Penggiat Anti-Korupsi, Bambang Widjojanto mengakui ada perbedaan pendapat mengenai hal ini. Ada yang berpendapat asalkan putusan sudah berkekuatan hukum tetap maka terpidana bisa mengajukan PK. Putusan Pengadilan Negeri (tingkat pertama) bisa dinyatakan berkekuatan hukum tetap apabila diterima oleh kedua belah pihak atau tak ada pihak yang mengajukan upaya hukum sampai batas waktu yang ditentukan berakhir.

Secara tekstual, lanjut calon pimpinan KPK ini, terpidana tentu merasa berhak mengajukan PK ketika putusannya sudah berkekuatan hukum tetap. Bambang melihat ini menjadi trend dalam kasus-kasus korupsi saat ini. Meski begitu, ia tak menyalahkan dissenting opinion kedua hakim ini.

“Hanya yang dikemukakan oleh Prof. Krisna dan Lumme tidak salah juga. Karena dia sebagai hakim wajib menggali, mengikuti dan memahami nilai-nilai hukum dan rasa keadilan yang ada di masyarakat. Cara para terpidana menghindari proses pemeriksaan di banding dan kasasi itu menjadi siasat. Itu bukan tak boleh dilakukan. Tapi ini menjadi siasat yang bisa merugikan rasa keadilan masyarakat,” ujar Bambang.

Bambang menilai dua hakim ini sedang menggunakan prinsip recht vinding atau penemuan hukum oleh hakim. “Dia bukan hanya mengawal kepentingan terdakwa, tetapi dia juga mengawal rasa keadilan di masyarakat,” ujarnya. Ia menegaskan putusan para hakim memang harus mengawal rasa keadilan di masyarakat.

Selain alasan PK tanpa banding dan kasasi, Krisna dan Lumme juga berpendapat PK kasus ini tak bisa diterima karena majelis hakim di tingkat PN –dalam putusannya- langsung menggunakan pasal-pasal subsider (yang hukumannya lebih ringan dari dakwaan primer). Padahal, struktur dakwaan yang digunakan jaksa bukan dakwaan alternatif. Seharusnya, majelis hakim PN mempertimbangkan terlebih dahulu dakwaan primer.

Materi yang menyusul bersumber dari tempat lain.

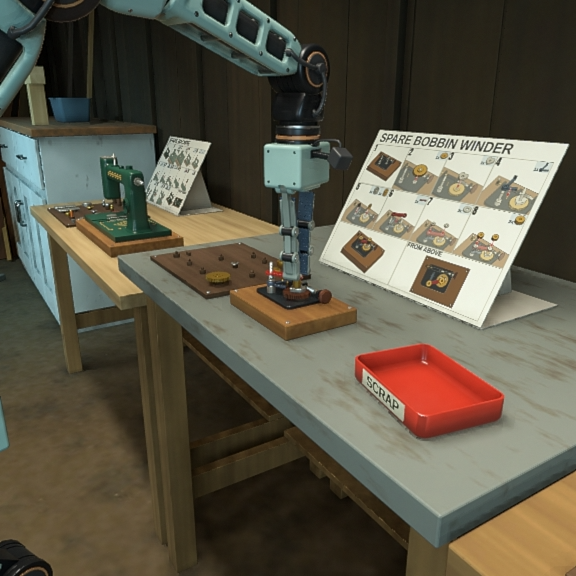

Sebagai informasi, dengan ditolaknya PK ini, Hamid Rizal harus tetap mendekam di penjara sebagaimana putusan pengadilan tindak pidana korupsi. Ia harus menjalani hukuman tiga tahun penjara dan denda sebesar Rp 100 juta dan harus membaya uang pengganti sebesar Rp 28,3 Miliar.